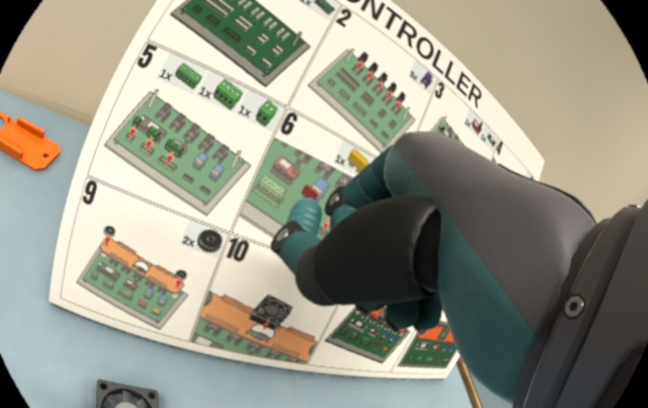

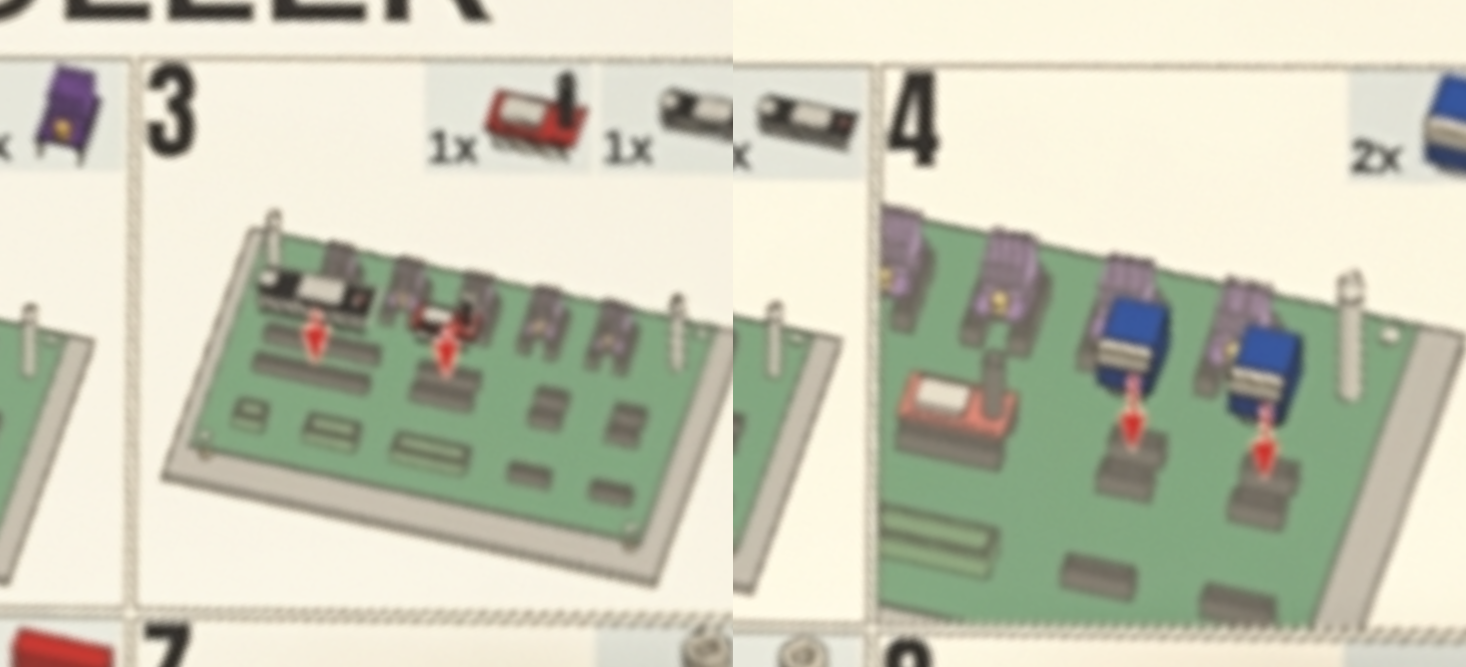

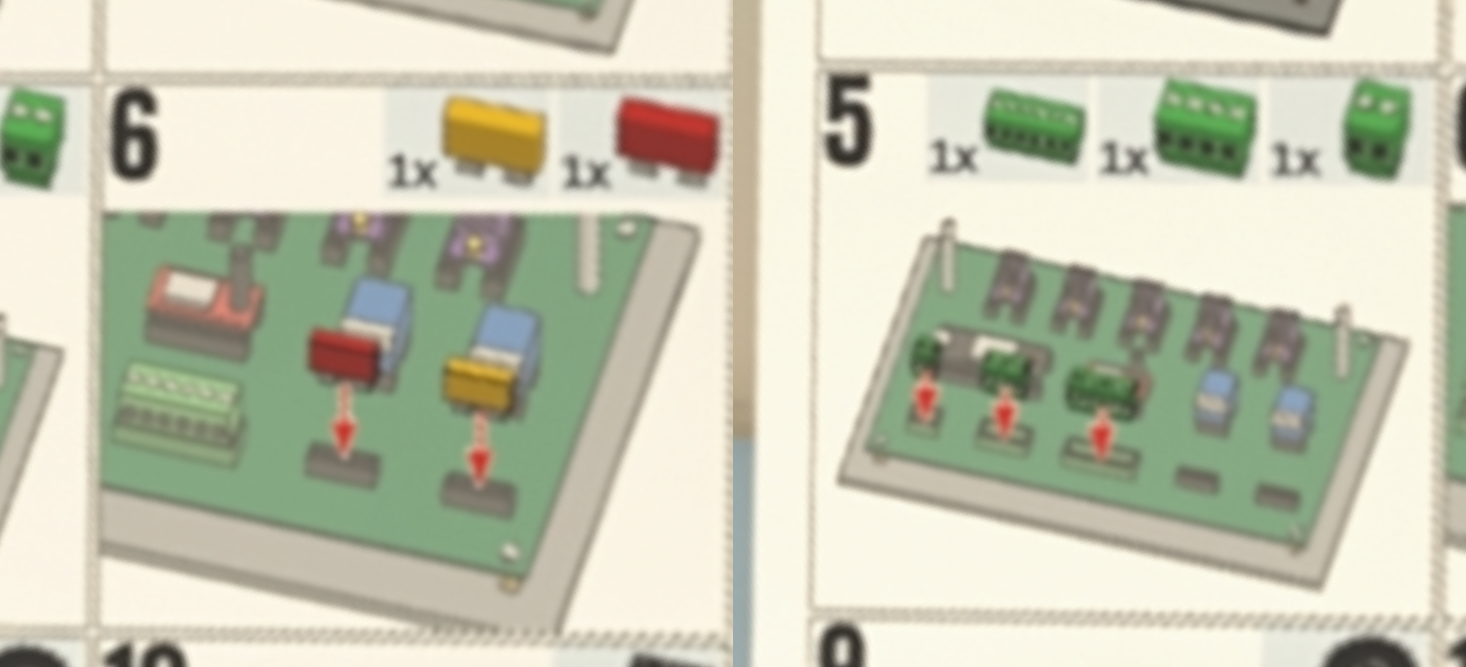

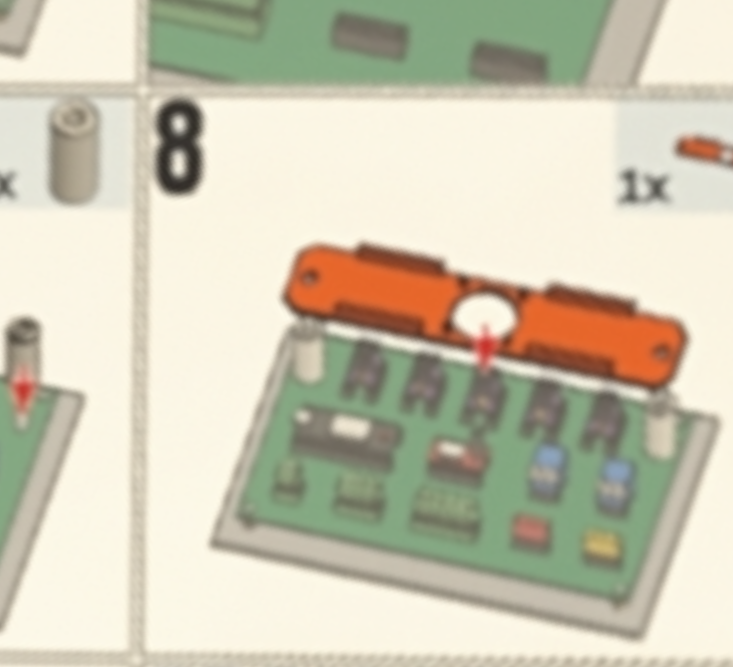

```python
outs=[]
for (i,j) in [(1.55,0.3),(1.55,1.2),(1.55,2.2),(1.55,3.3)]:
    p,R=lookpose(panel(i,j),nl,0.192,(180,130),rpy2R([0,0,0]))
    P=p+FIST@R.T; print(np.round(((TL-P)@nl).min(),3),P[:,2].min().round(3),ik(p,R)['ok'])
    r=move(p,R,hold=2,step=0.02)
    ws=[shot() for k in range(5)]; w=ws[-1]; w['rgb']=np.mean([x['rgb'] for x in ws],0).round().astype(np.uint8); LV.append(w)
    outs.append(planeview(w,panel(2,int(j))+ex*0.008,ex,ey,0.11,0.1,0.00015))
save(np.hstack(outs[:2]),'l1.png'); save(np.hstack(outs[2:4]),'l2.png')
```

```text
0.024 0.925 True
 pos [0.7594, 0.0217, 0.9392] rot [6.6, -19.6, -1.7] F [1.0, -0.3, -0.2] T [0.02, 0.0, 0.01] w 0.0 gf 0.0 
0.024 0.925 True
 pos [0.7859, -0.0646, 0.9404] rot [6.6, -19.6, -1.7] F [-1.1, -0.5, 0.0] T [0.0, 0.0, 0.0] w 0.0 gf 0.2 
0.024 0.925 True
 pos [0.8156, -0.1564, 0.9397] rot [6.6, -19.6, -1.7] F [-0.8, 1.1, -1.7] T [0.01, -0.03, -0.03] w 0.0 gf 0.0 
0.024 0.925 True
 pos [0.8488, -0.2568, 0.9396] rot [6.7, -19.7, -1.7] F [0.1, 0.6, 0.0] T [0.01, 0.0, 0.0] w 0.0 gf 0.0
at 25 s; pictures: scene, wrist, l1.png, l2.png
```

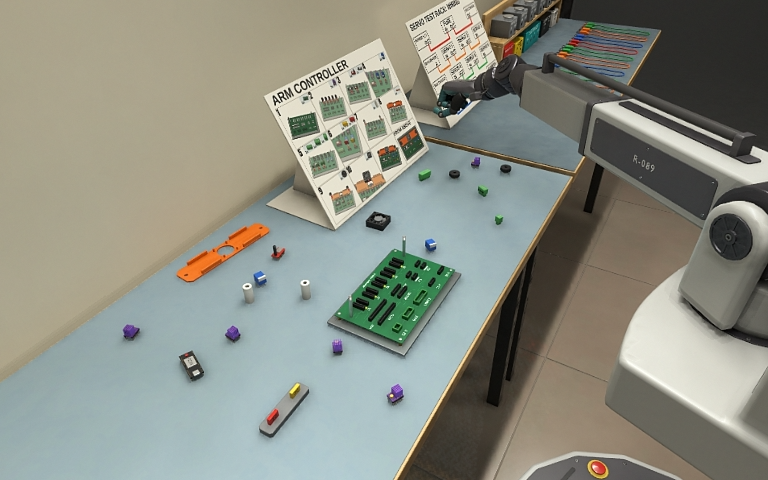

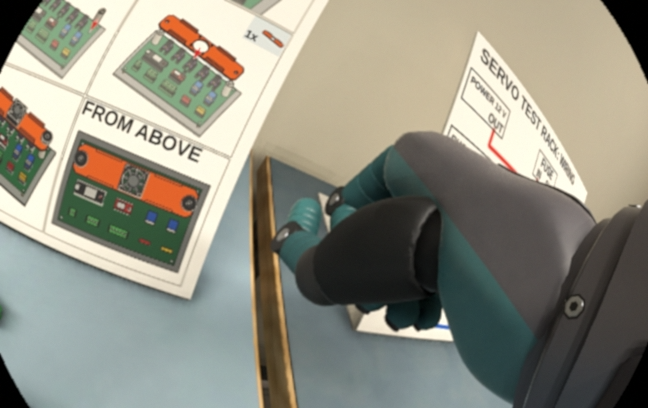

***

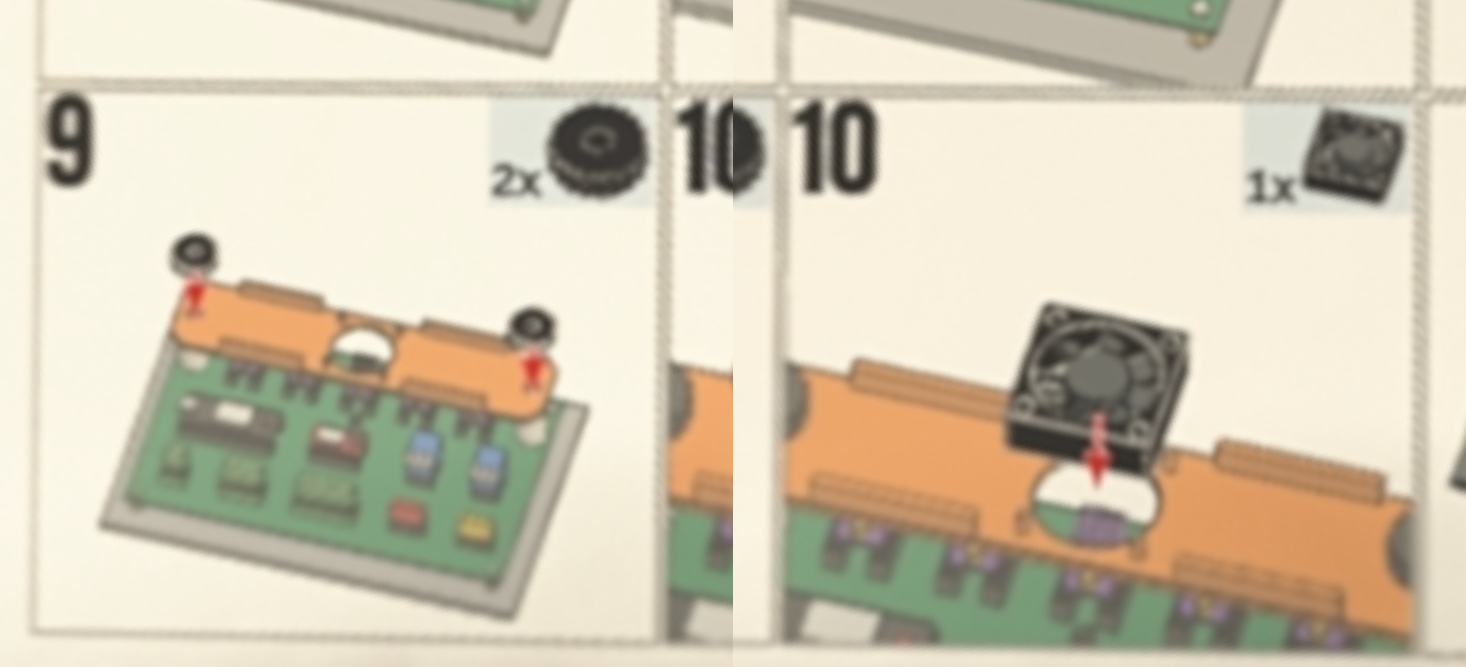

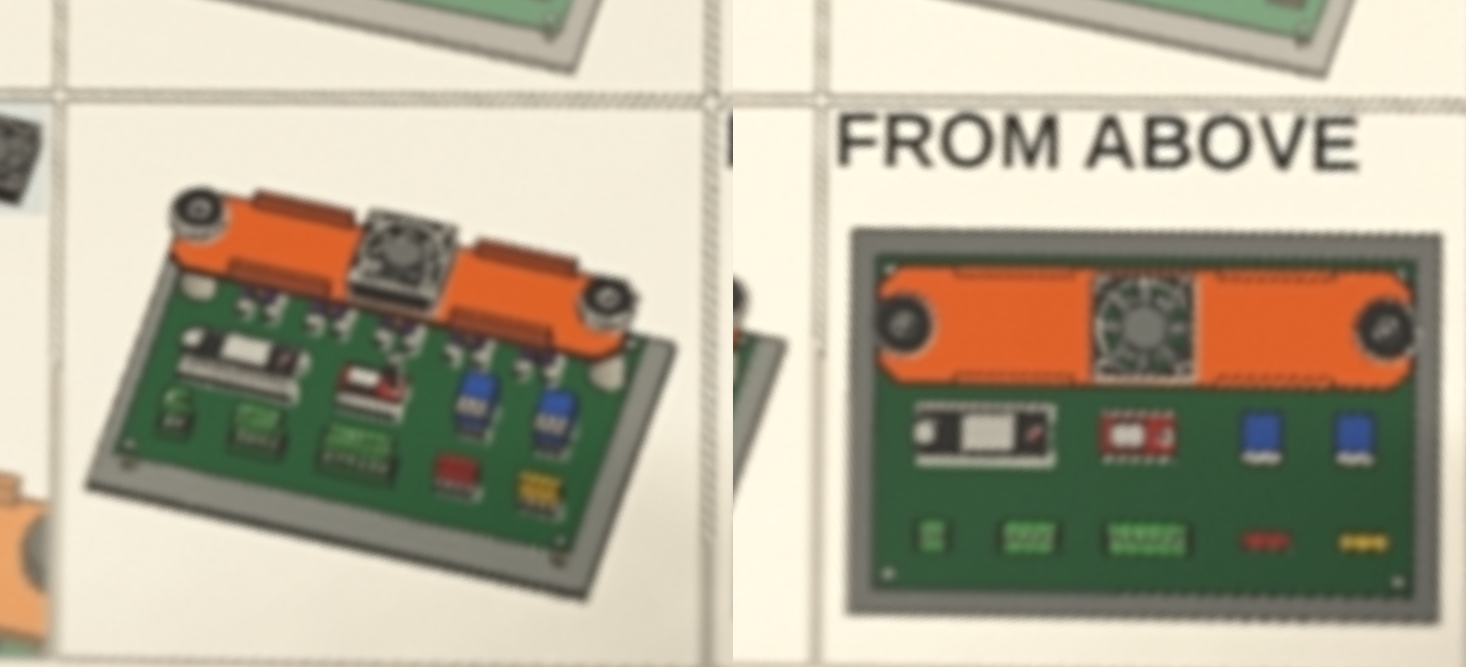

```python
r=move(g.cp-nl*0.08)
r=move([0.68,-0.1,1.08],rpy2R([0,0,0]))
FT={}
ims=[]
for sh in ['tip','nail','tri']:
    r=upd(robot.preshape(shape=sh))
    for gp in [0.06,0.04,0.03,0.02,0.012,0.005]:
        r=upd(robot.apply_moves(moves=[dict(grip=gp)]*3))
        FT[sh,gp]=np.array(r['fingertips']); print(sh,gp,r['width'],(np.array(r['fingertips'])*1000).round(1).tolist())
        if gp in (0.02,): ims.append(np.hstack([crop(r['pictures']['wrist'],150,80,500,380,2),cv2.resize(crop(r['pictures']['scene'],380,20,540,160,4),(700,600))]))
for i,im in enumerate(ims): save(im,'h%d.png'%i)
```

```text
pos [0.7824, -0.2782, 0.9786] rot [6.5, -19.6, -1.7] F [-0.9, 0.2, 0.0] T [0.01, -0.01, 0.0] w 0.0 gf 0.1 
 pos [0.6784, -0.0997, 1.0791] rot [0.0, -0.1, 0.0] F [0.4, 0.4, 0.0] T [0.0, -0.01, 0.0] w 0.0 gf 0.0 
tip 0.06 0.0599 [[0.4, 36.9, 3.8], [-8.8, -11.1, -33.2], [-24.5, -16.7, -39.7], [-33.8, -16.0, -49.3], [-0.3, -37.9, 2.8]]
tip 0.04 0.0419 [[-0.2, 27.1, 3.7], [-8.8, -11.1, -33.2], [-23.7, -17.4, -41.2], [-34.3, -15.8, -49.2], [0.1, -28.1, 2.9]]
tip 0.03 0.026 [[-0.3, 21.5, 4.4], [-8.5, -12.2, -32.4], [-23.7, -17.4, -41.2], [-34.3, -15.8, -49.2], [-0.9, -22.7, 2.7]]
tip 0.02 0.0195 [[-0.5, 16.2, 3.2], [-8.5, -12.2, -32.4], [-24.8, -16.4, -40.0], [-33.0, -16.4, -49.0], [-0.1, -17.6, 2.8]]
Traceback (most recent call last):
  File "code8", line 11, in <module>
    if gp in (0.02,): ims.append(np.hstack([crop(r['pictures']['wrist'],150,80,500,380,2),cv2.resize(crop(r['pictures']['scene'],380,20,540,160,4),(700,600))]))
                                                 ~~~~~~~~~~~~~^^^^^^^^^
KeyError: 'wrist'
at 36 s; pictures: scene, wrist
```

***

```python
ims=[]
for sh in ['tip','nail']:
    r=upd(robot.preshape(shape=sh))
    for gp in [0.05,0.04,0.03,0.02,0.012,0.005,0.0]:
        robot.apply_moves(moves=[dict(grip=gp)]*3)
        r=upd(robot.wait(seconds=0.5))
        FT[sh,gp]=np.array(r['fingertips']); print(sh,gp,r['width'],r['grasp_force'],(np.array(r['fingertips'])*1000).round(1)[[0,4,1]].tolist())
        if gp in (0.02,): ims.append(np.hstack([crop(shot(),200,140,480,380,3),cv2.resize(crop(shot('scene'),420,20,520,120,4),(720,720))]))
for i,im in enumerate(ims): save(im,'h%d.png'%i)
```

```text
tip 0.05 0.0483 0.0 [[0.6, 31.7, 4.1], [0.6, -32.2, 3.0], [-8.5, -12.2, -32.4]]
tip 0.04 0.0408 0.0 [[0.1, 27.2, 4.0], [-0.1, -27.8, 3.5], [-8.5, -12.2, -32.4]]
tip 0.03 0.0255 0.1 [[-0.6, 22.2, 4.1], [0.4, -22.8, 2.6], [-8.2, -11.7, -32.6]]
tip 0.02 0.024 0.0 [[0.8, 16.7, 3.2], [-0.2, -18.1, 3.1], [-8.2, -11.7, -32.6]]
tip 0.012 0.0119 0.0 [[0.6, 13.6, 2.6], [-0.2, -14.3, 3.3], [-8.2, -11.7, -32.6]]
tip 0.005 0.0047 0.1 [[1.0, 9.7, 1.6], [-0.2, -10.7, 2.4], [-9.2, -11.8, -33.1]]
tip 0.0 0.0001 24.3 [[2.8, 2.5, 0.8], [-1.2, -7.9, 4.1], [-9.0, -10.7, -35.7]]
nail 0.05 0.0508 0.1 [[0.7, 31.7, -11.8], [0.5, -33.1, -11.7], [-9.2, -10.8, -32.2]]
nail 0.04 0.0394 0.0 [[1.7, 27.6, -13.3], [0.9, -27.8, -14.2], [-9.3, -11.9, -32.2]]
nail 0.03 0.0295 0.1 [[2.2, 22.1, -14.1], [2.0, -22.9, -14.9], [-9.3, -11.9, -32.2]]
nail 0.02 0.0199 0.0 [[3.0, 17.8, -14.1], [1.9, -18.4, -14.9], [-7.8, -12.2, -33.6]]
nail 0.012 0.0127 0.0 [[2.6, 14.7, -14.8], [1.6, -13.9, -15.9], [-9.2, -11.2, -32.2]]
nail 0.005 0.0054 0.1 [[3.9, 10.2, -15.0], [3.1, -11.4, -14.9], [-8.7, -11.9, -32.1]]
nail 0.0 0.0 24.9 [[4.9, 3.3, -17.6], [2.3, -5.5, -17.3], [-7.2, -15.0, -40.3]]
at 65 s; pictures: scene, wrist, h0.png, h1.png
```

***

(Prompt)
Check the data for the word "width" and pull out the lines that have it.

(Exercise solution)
        FT[sh,gp]=np.array(r['fingertips']); print(sh,gp,r['width'],(np.array(r['fingertips'])*1000).round(1).tolist())
        FT[sh,gp]=np.array(r['fingertips']); print(sh,gp,r['width'],r['grasp_force'],(np.array(r['fingertips'])*1000).round(1)[[0,4,1]].tolist())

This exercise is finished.